John Hill

Writer; Editor; Designer / United States /

John Hill’s Notable Books of 2013

1 book
Ben Katchor

A highlight of Metropolis magazine since 1998 has been Ben Katchor’s comic strips that grace the monthly’s back page. The funny and nostalgic stories describe our multifaceted relationships with the world of design, be it the implements we wield, the spaces we inhabit, or the cities we move through. The broad range of subjects parallels the concerns of Metropolis itself, making the relationship between the magazine and illustrator a fitting one.

This book collects 15 years worth of strips that capture Katchor’s amazing consistency in churning out pieces that draw us into a parallel world that resembles New York City but is made up of oddly named places and even odder characters. The strips also trace the magazine’s evolution over the same period, most overtly in “The Tragic History of the Oversized Magazines,” which takes up a two-page spread roughly in the center of the book (newer readers may not know it, but Metropolis used to be an impressive, tabloid-sized magazine), and in the way the comics change in size from beginning to end.

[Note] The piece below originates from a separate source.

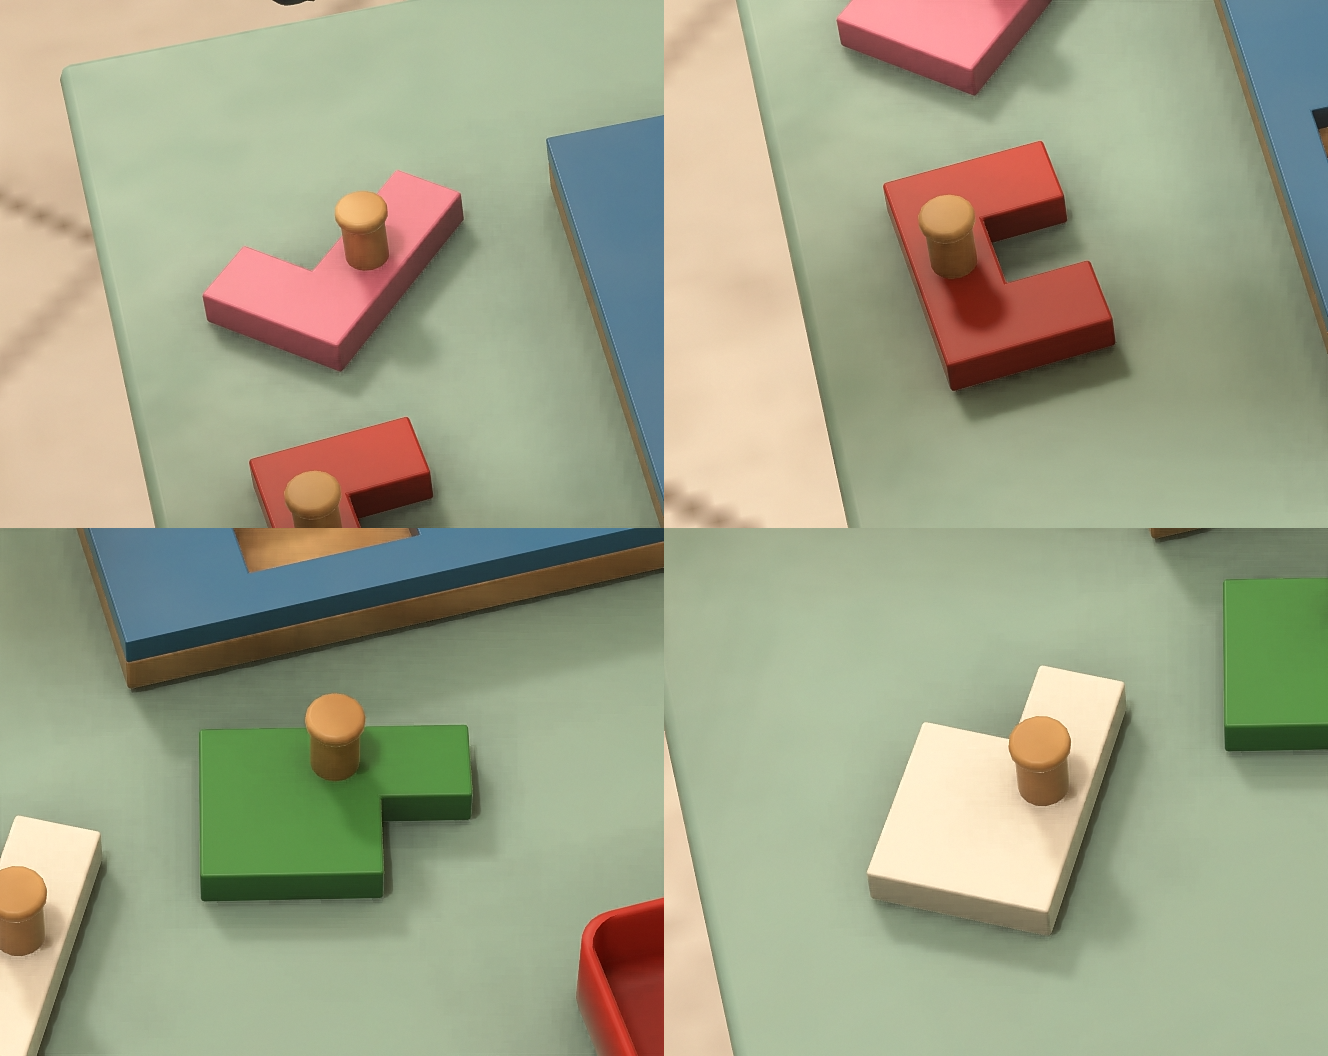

Without an introductory or any other essay to be found, the collection lets the strips stand on their own. And they do so extremely well, even though on repeated readings (in order or jumping around) most of the strips do reveal a structural and narrative logic. But to imbibe, in one place, stories about the design of a “new building ruined by the sound of the common wall light switch" and “boys wielding cheap bristle brushes and pails of 14-karat gold paint” roaming the streets to fulfill their “decorative impulse” on surfaces of neutral color, among many other memorable strips, is one of the greatest treats of 2013.